On the server side you can get the commit
that is trying to be pushed with git cat-file commit SHA
That said, it has a HEADER that gives you such information. That may be wrong or my be tampered, but that is available on the server side.
Something like this would do. In the following code, keep an eye on the three relevant variables: $CATAUTHOREMAIL, $CATAUTHOR and $CATEMAIL.
# --- Command line arguments
refname="$1"
oldrev="$2"
newrev="$3"
echo
echo '*** Checking your push update...'
MISSREVS=`git rev-list ${oldrev}..${newrev}`
CATAUTHOREMAIL=""
CMTMSG=""
for RV in ${MISSREVS} ; do
if [ -z "$CATAUTHOREMAIL" ] ; then
CATAUTHOREMAIL=`git cat-file commit ${RV} | grep author`
fi
CMTMSG="$CMTMSG "`git cat-file commit ${RV} | sed '1,/^$/d'`
done
REMSG="author (.*) <"
[[ $CATAUTHOREMAIL =~ $REMSG ]]
CATAUTHOR="${BASH_REMATCH[1]}"
REMSG="author.*<(.*)>.*"
[[ $CATAUTHOREMAIL =~ $REMSG ]]
CATEMAIL="${BASH_REMATCH[1]}"
echo "*** Last commit author = $CATAUTHOR"

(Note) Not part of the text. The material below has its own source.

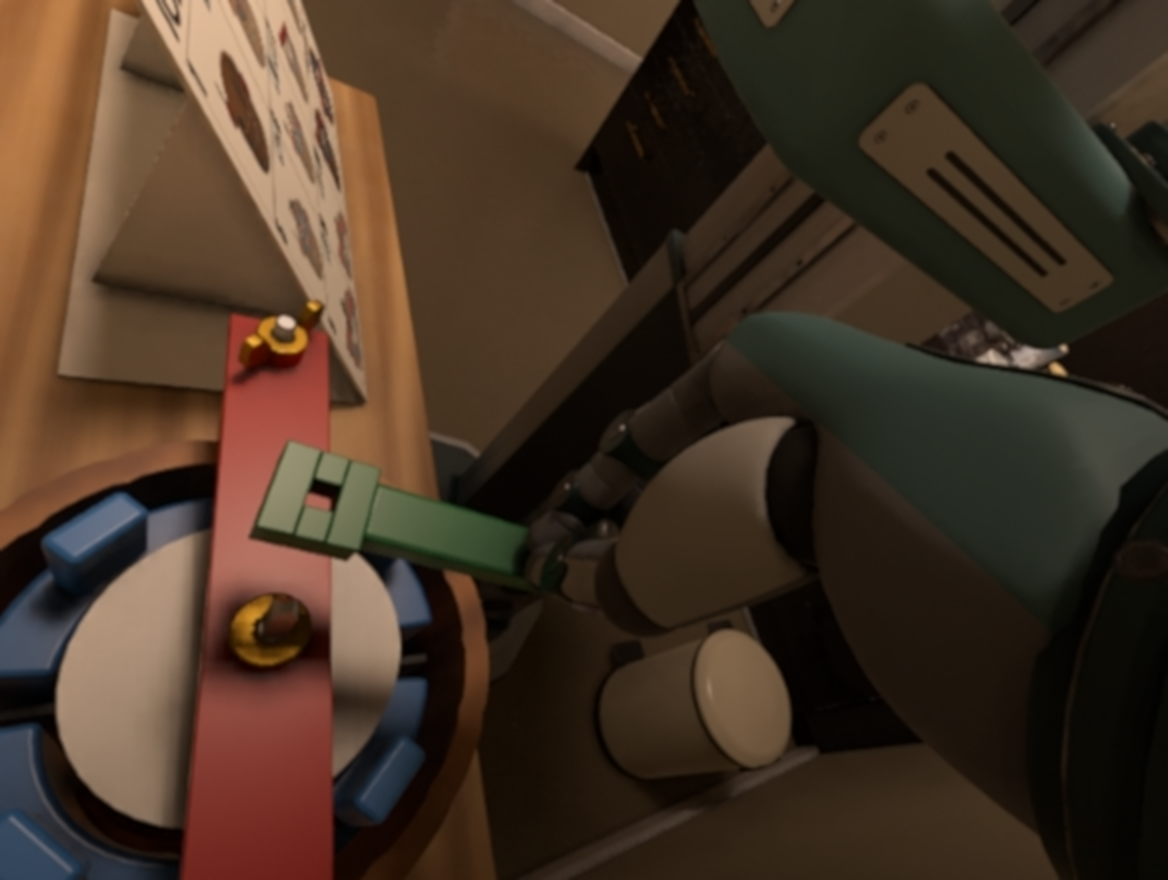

echo "*** Last commit email = $CATEMAIL"
That is very useful. I wrote this answer inspired in the answer from @codewizard, because there it is only available for client side, not server side. And I needed "something" from server side. It is not fool-proof, but it is very useful.
If you analyse the commit header, you can grab more information; for example, you have also the "commiter's name" that is not necessarily the author of the commit.
The loop on the code above will iterate on all commits. You may want to get only the last (most recent) commit's author, like the code do with that if [ -z "$CATAUTHOREMAIL ]
, or you may want to save all of them in an array or something. That is up to you to change this template to your needs.
I used grep author
, but it would break if in the very commit message the word author appears... So, you may want to find a better filter, for example, separate the header from the body of the commit; that is, the first blank line.